Depuis le martyre d'Etienne, le mouvement de persécution de tous les disciples ou sympathisants du « Chemin » s'était aggravé à Jérusalem. Comme s'il était pris d'une véritable hallucination en remplaçant Gamaliel aux fonctions religieuses les plus importantes de la ville, Saûl de Tarse était fasciné par des suggestions de fanatisme cruel.
D'impitoyables débordements furent ordonnés concernant toutes les familles qui révélaient une inclination ou une sympathie pour les idées du Messie nazaréen. La modeste église où la bonté de Pierre ne cessait de secourir les plus malheureux, était rigoureusement gardée par des soldats qui avaient pour ordre d'empêcher les prêches qui étalent une douce consolation pour les malheureux. Aveuglé par l'idée de protéger le patrimoine pharisaïque, le jeune tarsien se livrait aux plus grands égarements et tyrannies. Des hommes de bien furent expulsés de la ville sur de simples soupçons. Des ouvriers honnêtes et jusqu'à des mères de famille étaient interpellés dans de scandaleux procès publics que le persécuteur mettait en œuvre. Un exode d'une grande ampleur s'est alors initié comme Jérusalem n'en avait pas vu depuis longtemps. La ville se mit à manquer de travailleurs. À sa douce consolation, le « chemin » avait séduit l'âme du peuple, fatigué d"incompréhension et de sacrifices. Débarrassé des illustres conseils de Gamaliel qui s'était retiré dans le désert, et sans l'affectueuse assistance d'Abigail qui lui donnait de généreuses inspirations, le futur rabbin semblait fou, comme si son cœur dans sa poitrine s'était asséché. En vain, des femmes désarmées demandaient sa pitié ; inutilement, des enfants misérables imploraient sa complaisance pour leurs parents abandonnés comme de malheureux prisonniers.
Le jeune tarsien semblait dominé par une indifférence criminelle. Les suppliques les plus sincères se heurtaient dans son esprit à une pierre arrière. Incapable de pénétrer les circonstances qui avaient modifié ses plans et ses espoirs de vie, il imputait l'échec de ses rêves de jeunesse à ce Christ qu'il n'avait pas réussi à comprendre. Il le haïrait aussi longtemps qu'il vivrait. Comme il ne pouvait le rencontrer pour se venger directement, il le persécutait à travers ses adeptes de toute part. À son avis, c'était lui, le charpentier anonyme qui était la cause de ses échecs concernant l'amour d'Abigail, maintenant que son cœur impulsif était prisonnier de sentiments étranges qui, jour après jour, creusaient de profonds abîmes entre son visage inoubliable et ses souvenirs les plus aimants. Il n'était plus retourné chez Zacarias, et bien que ses amis de la route de Joppé demandent de ses nouvelles, il restait irréductible dans son égoïsme suffocant. De temps en temps, il était oppressé par une nostalgie singulière. Il ressentait l'immense manque de tendresse d'Abigail dont le souvenir ne s'était jamais plus effacé de son âme endurcie et inquiète. Aucune autre femme ne pourrait la remplacer dans son cœur. Entre des angoisses extrêmes, il se rappelait l'agonie d'Etienne, son enviable paix de conscience, ses mots d'amour et de pardon ; puis c'était sa fiancée agenouillée implorant son soutien avec un éclair de générosité dans ses yeux suppliants qui lui revenait en mémoire. Jamais il n'oublierait cette prière angoissée et émouvante qu'elle avait prononcée en étreignant son frère aux derniers instants de sa vie.

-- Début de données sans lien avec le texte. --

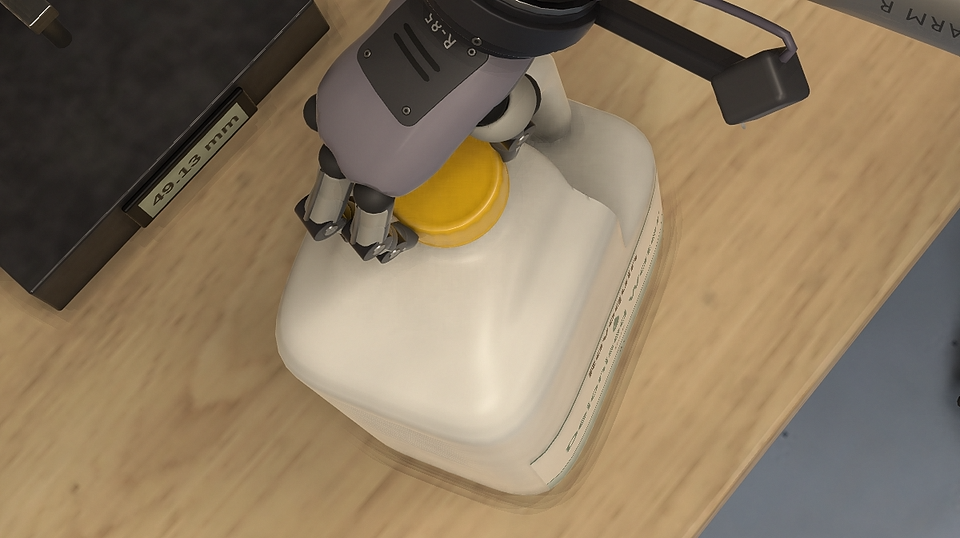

Malgré la persécution cruelle qui l'avait transformé en l'acteur principal de toutes les activités contre l'humble église du « Chemin », Saûl sentait que des besoins spirituels se multipliaient dans son esprit assoiffé de consolation.

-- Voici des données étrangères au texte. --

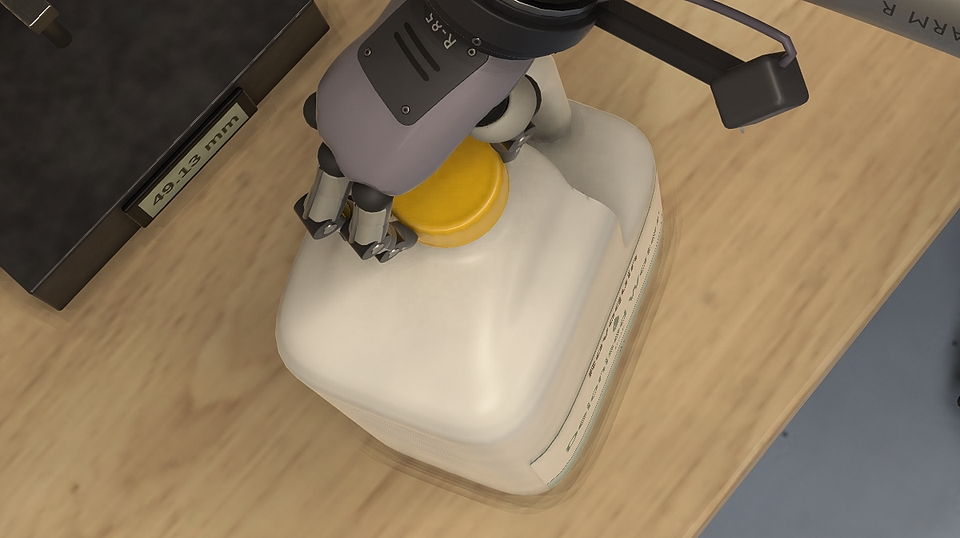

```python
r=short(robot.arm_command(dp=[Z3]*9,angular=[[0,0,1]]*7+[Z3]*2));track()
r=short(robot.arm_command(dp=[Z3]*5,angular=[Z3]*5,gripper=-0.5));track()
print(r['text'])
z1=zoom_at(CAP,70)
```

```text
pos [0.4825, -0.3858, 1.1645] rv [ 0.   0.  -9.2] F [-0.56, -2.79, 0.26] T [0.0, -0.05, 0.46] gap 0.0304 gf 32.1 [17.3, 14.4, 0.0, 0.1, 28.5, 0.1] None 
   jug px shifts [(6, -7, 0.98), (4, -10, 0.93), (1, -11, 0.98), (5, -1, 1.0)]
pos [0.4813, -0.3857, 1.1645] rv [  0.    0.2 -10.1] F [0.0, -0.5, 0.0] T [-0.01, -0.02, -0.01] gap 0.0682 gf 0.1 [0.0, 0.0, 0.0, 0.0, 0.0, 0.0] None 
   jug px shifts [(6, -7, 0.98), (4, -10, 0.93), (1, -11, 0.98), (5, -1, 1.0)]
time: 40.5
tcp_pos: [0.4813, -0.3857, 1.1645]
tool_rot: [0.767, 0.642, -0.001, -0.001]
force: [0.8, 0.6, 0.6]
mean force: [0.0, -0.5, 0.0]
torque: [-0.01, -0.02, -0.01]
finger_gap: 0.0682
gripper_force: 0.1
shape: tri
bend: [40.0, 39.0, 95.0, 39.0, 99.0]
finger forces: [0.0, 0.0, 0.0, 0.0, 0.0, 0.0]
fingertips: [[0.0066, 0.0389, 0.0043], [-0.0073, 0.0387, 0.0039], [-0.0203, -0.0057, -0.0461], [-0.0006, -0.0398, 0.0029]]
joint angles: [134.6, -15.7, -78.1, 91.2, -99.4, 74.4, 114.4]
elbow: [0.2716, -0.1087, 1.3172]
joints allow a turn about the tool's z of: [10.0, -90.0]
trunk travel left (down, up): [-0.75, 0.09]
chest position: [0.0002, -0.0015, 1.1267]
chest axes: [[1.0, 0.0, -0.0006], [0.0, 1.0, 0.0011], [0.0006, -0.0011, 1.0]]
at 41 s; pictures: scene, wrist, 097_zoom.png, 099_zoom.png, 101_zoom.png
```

Huit mois de luttes incessantes passèrent depuis la mort d'Etienne, quand le jeune tarsien, capitulant face à la nostalgie et l'amour qui dominaient son âme, décida de revoir le paysage fleuri de la route de Joppé où, certainement, il reconquerrait l'affection d'Abigail pour réorganiser tous ses projets d'un avenir heureux.